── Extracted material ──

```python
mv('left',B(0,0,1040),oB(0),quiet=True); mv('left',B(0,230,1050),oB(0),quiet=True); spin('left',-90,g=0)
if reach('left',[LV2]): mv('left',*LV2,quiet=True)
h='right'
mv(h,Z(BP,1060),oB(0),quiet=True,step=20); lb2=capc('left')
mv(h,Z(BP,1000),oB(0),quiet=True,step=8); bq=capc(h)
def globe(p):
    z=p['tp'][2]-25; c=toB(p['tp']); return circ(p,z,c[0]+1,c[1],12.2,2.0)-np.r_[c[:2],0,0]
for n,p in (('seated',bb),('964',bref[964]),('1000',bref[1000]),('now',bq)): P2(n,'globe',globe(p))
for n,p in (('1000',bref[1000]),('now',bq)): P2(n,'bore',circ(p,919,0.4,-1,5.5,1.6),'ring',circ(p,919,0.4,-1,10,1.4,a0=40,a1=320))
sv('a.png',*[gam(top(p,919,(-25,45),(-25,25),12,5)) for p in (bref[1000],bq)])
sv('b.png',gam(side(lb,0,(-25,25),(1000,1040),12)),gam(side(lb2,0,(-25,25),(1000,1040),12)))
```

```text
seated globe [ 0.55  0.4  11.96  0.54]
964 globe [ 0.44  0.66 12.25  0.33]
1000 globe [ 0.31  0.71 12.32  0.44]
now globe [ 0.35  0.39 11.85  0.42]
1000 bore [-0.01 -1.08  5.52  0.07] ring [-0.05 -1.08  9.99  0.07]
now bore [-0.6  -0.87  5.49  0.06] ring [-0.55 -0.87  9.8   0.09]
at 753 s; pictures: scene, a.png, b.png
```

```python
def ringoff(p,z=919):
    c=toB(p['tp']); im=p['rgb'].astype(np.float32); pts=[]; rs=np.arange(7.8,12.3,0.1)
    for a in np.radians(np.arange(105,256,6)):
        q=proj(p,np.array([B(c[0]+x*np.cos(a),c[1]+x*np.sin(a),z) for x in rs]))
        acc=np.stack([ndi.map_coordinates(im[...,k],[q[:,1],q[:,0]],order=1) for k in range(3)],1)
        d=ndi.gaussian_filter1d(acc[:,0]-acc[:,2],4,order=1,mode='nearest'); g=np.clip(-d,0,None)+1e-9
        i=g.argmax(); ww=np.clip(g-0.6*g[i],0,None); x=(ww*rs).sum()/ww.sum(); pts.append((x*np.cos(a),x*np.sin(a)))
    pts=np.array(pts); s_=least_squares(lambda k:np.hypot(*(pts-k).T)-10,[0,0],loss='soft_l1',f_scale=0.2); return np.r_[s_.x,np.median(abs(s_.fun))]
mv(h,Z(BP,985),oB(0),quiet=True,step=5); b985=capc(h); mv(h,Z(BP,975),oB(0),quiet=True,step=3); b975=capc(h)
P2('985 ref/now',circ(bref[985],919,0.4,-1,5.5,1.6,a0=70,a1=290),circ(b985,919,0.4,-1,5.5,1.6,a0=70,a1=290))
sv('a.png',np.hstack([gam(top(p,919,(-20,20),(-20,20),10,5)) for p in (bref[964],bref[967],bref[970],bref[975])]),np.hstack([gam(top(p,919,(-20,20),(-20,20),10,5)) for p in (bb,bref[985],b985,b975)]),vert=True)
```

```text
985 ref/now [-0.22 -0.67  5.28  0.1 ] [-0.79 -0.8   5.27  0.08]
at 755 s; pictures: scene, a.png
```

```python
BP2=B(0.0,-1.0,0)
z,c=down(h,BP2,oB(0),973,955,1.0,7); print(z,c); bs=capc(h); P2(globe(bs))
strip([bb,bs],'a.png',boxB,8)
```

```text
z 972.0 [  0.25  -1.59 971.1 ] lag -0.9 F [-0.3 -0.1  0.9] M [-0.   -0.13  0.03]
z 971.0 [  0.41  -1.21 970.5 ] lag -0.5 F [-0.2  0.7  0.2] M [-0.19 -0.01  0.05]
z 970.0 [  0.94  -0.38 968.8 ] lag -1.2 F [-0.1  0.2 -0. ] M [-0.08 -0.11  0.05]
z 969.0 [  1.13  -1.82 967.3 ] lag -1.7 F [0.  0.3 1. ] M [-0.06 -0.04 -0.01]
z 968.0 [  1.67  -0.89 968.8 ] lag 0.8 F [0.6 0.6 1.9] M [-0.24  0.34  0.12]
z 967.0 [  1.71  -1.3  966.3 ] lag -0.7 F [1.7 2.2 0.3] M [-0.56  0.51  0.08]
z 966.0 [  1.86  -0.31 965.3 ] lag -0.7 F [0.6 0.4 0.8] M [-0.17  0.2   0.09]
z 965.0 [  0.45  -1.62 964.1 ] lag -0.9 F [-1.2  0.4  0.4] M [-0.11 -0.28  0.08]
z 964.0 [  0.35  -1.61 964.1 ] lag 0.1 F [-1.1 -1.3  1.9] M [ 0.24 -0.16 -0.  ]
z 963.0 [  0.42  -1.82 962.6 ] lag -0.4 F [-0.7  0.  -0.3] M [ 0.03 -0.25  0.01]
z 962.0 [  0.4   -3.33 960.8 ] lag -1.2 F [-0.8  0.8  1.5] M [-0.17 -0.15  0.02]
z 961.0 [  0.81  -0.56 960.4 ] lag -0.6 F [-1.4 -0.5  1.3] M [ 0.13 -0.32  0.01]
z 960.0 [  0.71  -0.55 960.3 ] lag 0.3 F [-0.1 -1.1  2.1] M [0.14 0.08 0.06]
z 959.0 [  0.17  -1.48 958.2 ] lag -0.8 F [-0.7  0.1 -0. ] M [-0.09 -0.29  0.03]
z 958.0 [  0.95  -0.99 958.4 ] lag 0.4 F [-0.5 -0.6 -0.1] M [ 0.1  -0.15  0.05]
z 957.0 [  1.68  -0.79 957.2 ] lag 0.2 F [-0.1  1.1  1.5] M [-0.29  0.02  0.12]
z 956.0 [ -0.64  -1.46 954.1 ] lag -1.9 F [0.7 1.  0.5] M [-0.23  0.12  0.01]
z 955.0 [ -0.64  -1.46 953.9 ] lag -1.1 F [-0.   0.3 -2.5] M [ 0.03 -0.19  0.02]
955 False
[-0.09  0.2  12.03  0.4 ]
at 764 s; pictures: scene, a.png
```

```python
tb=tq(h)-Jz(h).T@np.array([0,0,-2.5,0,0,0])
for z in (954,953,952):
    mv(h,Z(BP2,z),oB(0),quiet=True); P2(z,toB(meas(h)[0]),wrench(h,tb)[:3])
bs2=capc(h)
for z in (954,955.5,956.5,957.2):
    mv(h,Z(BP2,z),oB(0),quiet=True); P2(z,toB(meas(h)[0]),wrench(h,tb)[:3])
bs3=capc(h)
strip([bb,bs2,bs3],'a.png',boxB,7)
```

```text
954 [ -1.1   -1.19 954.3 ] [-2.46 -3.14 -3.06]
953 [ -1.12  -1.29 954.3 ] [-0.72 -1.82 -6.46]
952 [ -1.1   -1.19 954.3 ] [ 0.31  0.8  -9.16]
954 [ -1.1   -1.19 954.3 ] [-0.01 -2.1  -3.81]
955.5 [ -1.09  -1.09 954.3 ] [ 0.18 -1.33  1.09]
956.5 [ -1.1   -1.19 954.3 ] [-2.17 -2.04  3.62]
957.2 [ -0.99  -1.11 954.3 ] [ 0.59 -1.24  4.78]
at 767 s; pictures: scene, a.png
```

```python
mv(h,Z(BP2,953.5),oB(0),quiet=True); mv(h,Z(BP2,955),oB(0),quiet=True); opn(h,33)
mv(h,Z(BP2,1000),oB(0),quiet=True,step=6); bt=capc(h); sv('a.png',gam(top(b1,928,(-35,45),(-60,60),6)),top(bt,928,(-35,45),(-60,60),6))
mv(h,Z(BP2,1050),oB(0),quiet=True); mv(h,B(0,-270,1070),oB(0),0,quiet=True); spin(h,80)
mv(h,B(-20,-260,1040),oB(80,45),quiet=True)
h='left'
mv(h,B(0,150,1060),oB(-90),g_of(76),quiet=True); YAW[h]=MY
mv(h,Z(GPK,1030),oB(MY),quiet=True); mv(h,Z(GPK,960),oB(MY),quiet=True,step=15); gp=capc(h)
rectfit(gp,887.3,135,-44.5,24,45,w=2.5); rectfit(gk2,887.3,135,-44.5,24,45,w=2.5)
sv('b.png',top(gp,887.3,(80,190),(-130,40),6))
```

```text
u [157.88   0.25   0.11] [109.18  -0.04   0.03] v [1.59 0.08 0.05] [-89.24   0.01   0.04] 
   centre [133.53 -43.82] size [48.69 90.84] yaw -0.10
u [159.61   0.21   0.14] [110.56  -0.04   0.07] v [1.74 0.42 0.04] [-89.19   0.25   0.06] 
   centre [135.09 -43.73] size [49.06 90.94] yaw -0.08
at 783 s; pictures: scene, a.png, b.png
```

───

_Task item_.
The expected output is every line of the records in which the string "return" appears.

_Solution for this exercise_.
    z=p['tp'][2]-25; c=toB(p['tp']); return circ(p,z,c[0]+1,c[1],12.2,2.0)-np.r_[c[:2],0,0]
    pts=np.array(pts); s_=least_squares(lambda k:np.hypot(*(pts-k).T)-10,[0,0],loss='soft_l1',f_scale=0.2); return np.r_[s_.x,np.median(abs(s_.fun))]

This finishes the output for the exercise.